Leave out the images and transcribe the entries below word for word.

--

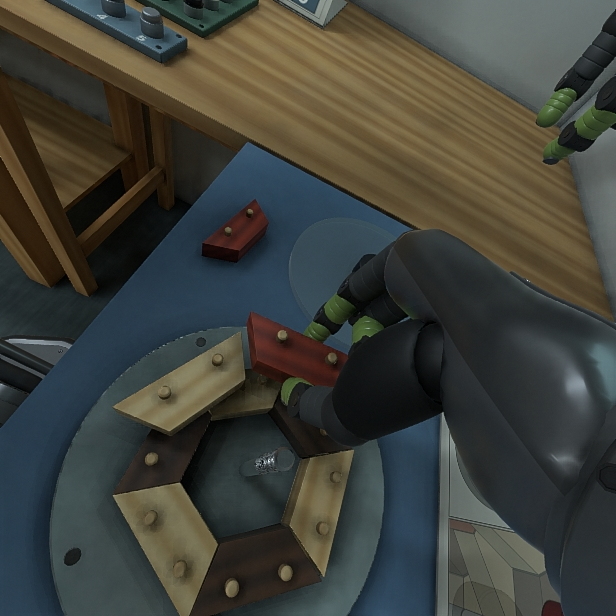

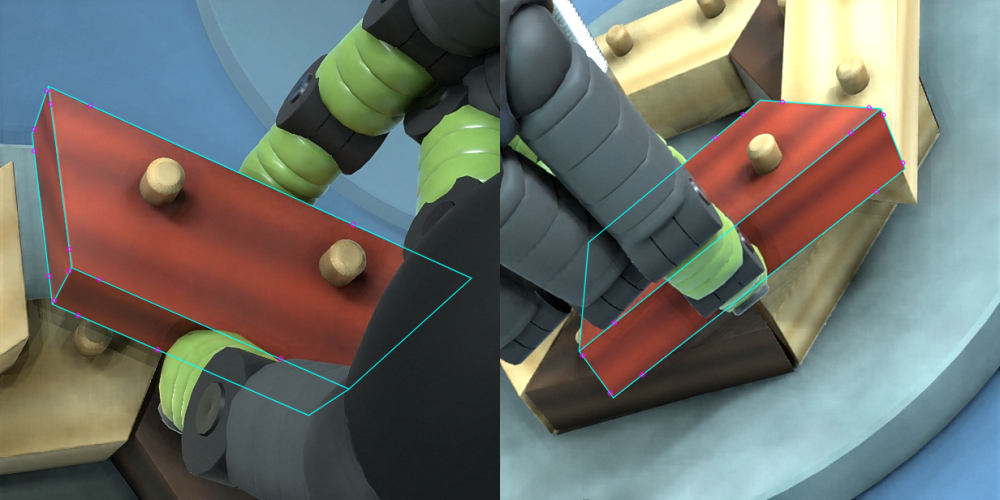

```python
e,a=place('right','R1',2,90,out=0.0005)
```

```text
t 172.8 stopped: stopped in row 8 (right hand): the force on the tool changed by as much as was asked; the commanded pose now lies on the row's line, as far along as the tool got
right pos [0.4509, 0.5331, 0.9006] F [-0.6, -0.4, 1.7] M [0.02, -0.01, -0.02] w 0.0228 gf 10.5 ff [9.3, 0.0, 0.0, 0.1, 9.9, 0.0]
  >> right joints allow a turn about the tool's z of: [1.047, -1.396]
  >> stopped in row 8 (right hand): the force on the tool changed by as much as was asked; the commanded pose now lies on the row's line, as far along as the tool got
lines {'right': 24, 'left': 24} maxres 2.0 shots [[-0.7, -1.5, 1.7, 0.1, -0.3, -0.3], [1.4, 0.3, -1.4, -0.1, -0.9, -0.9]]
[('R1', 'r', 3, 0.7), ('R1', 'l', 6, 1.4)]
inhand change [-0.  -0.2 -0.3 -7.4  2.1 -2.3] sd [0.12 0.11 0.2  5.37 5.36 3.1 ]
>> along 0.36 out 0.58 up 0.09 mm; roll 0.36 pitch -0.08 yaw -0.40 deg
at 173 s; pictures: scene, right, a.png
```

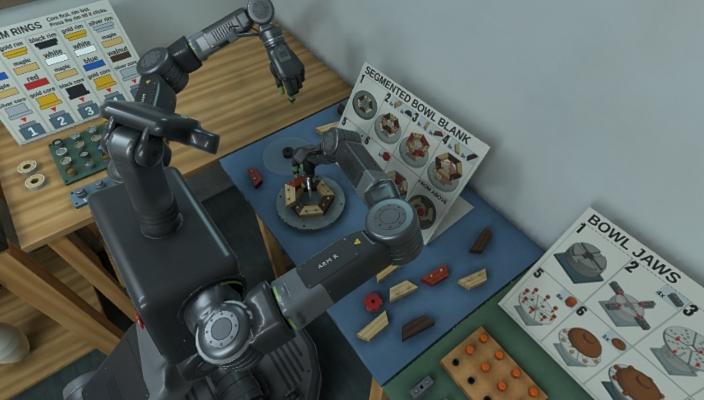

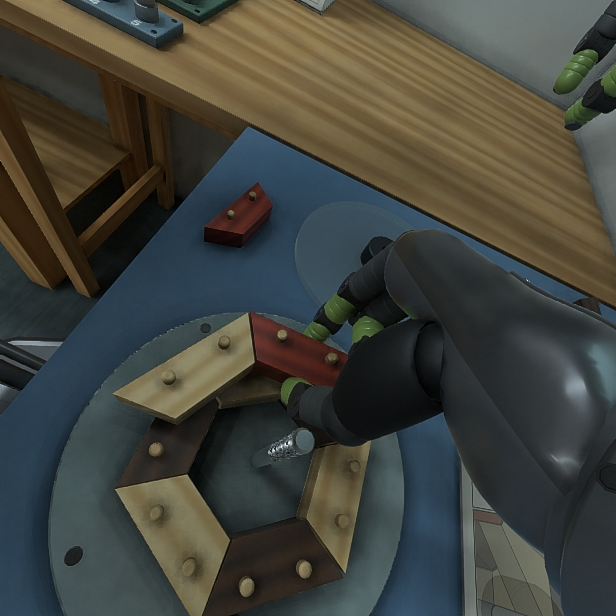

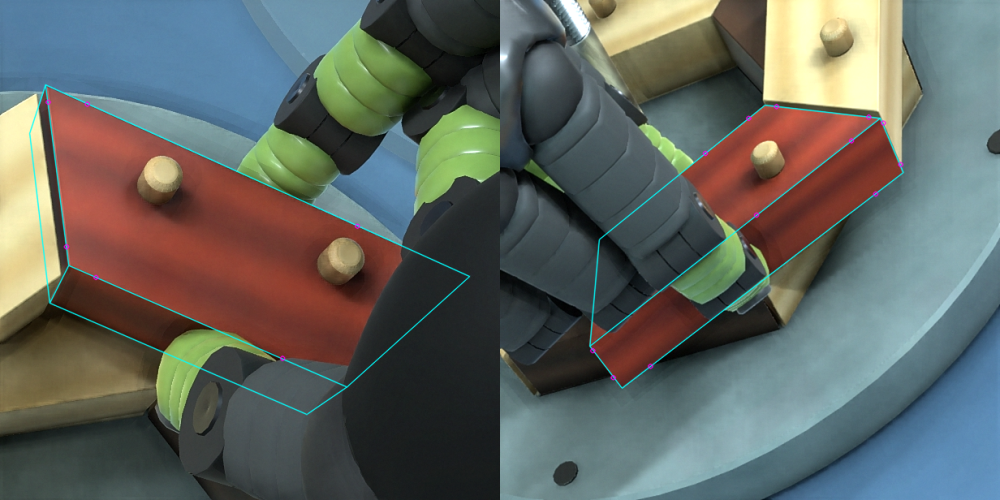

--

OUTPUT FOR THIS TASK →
```python
e,a=place('right','R1',2,90,out=0.0005)
```

```text
t 172.8 stopped: stopped in row 8 (right hand): the force on the tool changed by as much as was asked; the commanded pose now lies on the row's line, as far along as the tool got
right pos [0.4509, 0.5331, 0.9006] F [-0.6, -0.4, 1.7] M [0.02, -0.01, -0.02] w 0.0228 gf 10.5 ff [9.3, 0.0, 0.0, 0.1, 9.9, 0.0]
  >> right joints allow a turn about the tool's z of: [1.047, -1.396]
  >> stopped in row 8 (right hand): the force on the tool changed by as much as was asked; the commanded pose now lies on the row's line, as far along as the tool got
lines {'right': 24, 'left': 24} maxres 2.0 shots [[-0.7, -1.5, 1.7, 0.1, -0.3, -0.3], [1.4, 0.3, -1.4, -0.1, -0.9, -0.9]]
[('R1', 'r', 3, 0.7), ('R1', 'l', 6, 1.4)]
inhand change [-0.  -0.2 -0.3 -7.4  2.1 -2.3] sd [0.12 0.11 0.2  5.37 5.36 3.1 ]
>> along 0.36 out 0.58 up 0.09 mm; roll 0.36 pitch -0.08 yaw -0.40 deg
at 173 s; pictures: scene, right, a.png
```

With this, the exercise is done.